Southern High Latitude Ocean Currents

The current structure in the southern high latitudes is less complex than in the northern high latitudes because of the absence of land. Antarctica is bounded on all sides by deepwater, and the most significant current in the high latitudes is the Antarctic Circumpolar Current (ACC), or West Wind Drift, which lies between 40 and 60 degrees south. The current flows around the Antarctic continent in a clockwise direction, uninterrupted by land, with surface speeds that can range between 1.64 and 4.92 feet (0.5 and 1.5 meters) per second, and can be considered the ocean analogue of the atmospheric jet stream.

The passage of the ACC around Antarctica is heavily determined by topography, but this is not well defined in the high latitudes because of sea ice cover. The ACC is especially strong below the Agulhas Current and in the Drake Passage, where recent measurements have determined the transport as 130 × 106 cubic meters per second, with an uncertainty factor of roughly 10 percent; the instantaneous flow may, however, differ by as much as 20 percent from this figure. The ACC derives from the Ekman transport, which is to the left of the prevailing wind (the Roaring Forties) and raises the sea surface to the north. The surface slope generates a current that is stable and balanced by the Coriolis force.

The ACC delineates two major frontal regions: at the northern boundary, the Sub-Antarctic Front; and at the southern boundary, the Antarctic Front. The fronts are highly variable, and changes in position of 62 miles (100 kilometers) in 10 days have been observed. Larger meanders in the fronts can form eddies similar to those formed in the Gulf Stream. The greater of the two fronts is the Antarctic Front (southern), which separates the warmer surface waters of northern origin from the cold waters of southern origin. This front is historically identified as the Antarctic Convergence, given that water is converging in this region, but recent measurements have shown that the ACC between the two fronts is zonal and complex in structure throughout its north–south extent, and there is a series of convergences.
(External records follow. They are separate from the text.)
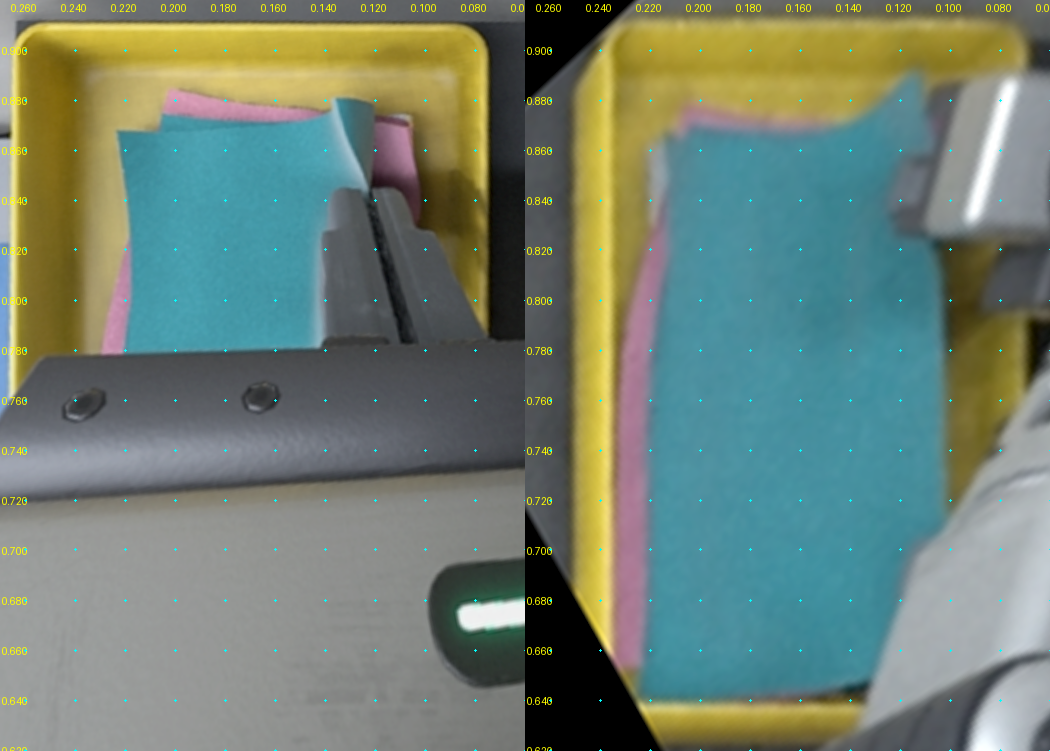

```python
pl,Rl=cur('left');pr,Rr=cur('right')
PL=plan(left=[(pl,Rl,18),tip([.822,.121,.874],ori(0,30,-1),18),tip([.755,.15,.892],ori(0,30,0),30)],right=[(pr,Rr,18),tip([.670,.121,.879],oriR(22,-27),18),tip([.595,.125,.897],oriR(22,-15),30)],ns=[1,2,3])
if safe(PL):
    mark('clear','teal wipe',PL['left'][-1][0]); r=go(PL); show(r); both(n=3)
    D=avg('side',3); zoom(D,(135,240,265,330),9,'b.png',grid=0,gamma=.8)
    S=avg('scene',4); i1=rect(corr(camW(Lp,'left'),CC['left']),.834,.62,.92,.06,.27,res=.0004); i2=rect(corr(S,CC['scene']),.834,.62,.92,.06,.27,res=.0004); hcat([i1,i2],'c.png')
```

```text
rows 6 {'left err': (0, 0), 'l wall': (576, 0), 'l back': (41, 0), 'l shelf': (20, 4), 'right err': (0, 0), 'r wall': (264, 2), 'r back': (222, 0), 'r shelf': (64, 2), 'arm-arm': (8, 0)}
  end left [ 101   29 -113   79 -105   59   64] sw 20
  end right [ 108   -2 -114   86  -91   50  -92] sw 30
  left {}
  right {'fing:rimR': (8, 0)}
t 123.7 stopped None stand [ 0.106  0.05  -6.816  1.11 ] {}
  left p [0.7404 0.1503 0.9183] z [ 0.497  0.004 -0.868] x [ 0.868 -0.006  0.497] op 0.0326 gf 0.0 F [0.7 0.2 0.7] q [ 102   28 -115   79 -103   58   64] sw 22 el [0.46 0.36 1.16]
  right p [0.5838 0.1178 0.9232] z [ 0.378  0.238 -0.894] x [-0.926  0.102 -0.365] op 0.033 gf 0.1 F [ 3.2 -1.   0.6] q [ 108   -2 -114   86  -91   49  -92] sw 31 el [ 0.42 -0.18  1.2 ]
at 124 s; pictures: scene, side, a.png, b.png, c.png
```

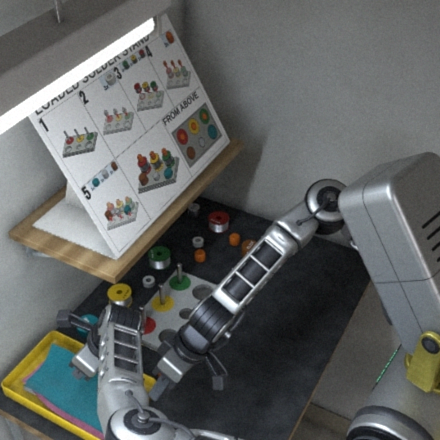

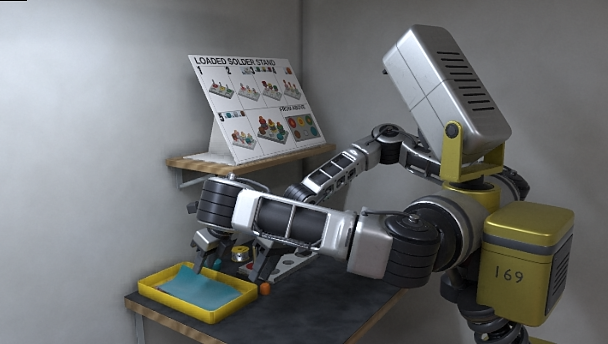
Consequently, the region is now termed the Antarctic Polar Frontal Zone. It is important for biological processes because deepwater rich in nutrients is brought to the surface, resulting in an area of high localized primary production. The primary production is then grazed by zooplankton, and in particular by krill, which is a staple food for many species of birds, seals, fish, squid, and whales. Close to the Antarctic continent, there is a narrow and westward-flowing current at approximately 65 degrees south, which is called the Antarctic Coastal Current, or occasionally the East Wind Drift. This current has not been well studied, but it has a speed typically of .33 feet (0.1 meter) per second. The current is not, however, continuous around Antarctica, and it is absorbed in the two large gyre systems of the Weddell Sea and the Ross Sea.

The Weddell Sea is one of the few areas of the Antarctic to retain a permanent ice cover. A gyre was first suspected from the drift of the Deutschland, which was trapped in the southeast Weddell Sea in 1911, and drifted for nine months before escaping from the pack ice close to the Antarctic Peninsula. A worse fate struck Ernest Shackleton's Imperial Trans-Antarctic Expedition in the Weddell Sea when the Endurance was beset just off the coast of the Filchner Ice Shelf in January 1915, and sank in November of the same year. Shackleton and his men drifted within the northward portion of the Weddell Gyre until April 1916, when they landed on Elephant Island at the edge of the peninsula and went on to complete one of the most famous self-rescues in polar history. The existence and continuity of both the Weddell Sea and Ross Sea gyres have been subsequently confirmed from hydrographic measurements and satellite-tracked drifting buoys. The region at the north edge of the Antarctic Peninsula marks the Weddell–Scotia Confluence, a region that has been identified as extremely biologically important.